Fiction Reviews


Coalescent

(2003) Stephen Baxter, Gollancz, 12.99, trdpbk, 473 pp, ISBN 0-575-07424-8

Having long been an admirer of Stephen Baxter's galaxy spanning epics, I was intrigued to find that Coalescent was more firmly rooted to Earth. The novel concerns two quests separated by 2000 years. In the present day George Poole is searching for a sister he had been unaware of until the death of his father. In the twilight of the Roman Empire, a woman starts her quest to preserve her family as Britain disintegrates without the Pax Romana. Both quests will ultimately lead to the same location in time and space, but their trajectories are disparate.
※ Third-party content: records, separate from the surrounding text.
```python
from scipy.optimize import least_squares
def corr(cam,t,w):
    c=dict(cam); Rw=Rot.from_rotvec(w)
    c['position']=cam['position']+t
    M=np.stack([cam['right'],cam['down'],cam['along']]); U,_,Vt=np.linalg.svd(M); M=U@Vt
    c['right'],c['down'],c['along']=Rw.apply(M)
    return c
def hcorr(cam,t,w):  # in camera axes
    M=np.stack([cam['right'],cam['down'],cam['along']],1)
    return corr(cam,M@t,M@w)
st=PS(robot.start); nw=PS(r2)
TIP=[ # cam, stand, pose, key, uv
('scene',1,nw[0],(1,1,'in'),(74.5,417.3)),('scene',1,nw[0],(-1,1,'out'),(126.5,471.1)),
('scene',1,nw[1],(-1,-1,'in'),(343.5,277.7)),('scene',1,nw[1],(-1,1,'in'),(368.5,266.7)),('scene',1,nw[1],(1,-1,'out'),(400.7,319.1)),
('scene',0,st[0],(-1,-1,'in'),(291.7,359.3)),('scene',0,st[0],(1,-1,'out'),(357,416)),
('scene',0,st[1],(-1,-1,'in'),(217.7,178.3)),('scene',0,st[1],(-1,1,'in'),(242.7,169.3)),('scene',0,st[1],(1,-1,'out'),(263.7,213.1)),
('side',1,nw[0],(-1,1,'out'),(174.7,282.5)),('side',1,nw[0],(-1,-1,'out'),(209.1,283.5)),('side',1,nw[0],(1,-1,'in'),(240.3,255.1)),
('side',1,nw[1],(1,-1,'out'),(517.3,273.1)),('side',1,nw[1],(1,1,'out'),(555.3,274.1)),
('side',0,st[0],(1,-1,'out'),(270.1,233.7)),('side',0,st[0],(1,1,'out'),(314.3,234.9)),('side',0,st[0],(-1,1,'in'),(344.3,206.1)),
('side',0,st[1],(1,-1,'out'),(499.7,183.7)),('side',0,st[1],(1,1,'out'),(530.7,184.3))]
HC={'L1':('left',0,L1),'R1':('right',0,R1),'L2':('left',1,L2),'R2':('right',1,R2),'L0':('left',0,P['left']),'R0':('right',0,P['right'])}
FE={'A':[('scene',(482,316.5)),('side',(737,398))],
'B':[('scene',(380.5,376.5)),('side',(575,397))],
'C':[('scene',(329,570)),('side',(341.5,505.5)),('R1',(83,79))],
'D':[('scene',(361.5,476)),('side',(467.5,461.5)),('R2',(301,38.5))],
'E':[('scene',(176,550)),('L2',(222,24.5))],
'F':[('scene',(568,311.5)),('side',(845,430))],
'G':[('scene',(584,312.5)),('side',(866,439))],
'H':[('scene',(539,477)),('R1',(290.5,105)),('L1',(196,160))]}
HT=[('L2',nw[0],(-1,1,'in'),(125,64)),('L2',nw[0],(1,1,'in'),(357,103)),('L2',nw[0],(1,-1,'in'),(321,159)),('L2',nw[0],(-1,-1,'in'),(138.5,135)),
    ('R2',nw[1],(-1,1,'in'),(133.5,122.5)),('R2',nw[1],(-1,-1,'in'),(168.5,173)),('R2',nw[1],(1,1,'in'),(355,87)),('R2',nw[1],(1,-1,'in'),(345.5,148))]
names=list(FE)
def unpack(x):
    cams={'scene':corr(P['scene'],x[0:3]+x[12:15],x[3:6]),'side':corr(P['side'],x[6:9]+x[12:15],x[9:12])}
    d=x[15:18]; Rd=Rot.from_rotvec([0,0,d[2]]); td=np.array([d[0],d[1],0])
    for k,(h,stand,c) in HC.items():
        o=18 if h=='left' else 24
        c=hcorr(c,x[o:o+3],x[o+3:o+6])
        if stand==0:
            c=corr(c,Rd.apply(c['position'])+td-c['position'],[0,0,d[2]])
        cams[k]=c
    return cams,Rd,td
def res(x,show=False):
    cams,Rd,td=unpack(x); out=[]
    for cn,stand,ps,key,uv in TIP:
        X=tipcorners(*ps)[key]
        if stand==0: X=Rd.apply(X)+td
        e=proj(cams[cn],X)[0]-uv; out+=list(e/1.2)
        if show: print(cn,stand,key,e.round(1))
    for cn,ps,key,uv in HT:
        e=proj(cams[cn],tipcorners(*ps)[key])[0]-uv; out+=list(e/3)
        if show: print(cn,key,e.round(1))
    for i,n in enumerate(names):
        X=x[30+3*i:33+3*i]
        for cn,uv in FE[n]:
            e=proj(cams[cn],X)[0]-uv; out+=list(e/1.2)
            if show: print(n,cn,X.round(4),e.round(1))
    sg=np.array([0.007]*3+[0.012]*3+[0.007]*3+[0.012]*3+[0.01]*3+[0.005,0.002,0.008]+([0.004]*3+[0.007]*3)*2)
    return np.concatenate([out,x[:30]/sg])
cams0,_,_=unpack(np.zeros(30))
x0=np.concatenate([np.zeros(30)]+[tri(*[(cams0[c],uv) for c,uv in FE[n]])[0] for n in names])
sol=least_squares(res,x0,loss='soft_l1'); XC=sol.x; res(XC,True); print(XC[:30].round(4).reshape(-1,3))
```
Baxter has succeeded again with a novel that is compelling for both strands, with the world of ancient Britain being particularly beautifully drawn. Baxter's success is not only based on a very clear and accessible style, but also on the detail he enriches the novel with. From the everyday life and brutality of the ancient world to modern day Rome and the obsessions of a sinister cult, the novel is packed with detail.

Coalescent is Book One of a new series called Destiny's Children, but this should in no way deter. The novel is self-contained and is easily digested on its own. There may be loose strands at the end, but the end was definitely the end and didn't leave me frustrated at a "cliff-hanger". Unusual, but well worthwhile.